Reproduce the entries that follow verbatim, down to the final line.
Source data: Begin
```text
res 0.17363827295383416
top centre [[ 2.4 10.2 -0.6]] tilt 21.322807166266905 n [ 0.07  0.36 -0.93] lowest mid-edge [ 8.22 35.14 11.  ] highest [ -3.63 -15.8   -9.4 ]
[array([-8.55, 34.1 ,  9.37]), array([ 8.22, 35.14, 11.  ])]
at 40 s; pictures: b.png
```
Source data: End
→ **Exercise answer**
```text
res 0.17363827295383416
top centre [[ 2.4 10.2 -0.6]] tilt 21.322807166266905 n [ 0.07  0.36 -0.93] lowest mid-edge [ 8.22 35.14 11.  ] highest [ -3.63 -15.8   -9.4 ]
[array([-8.55, 34.1 ,  9.37]), array([ 8.22, 35.14, 11.  ])]
at 40 s; pictures: b.png
```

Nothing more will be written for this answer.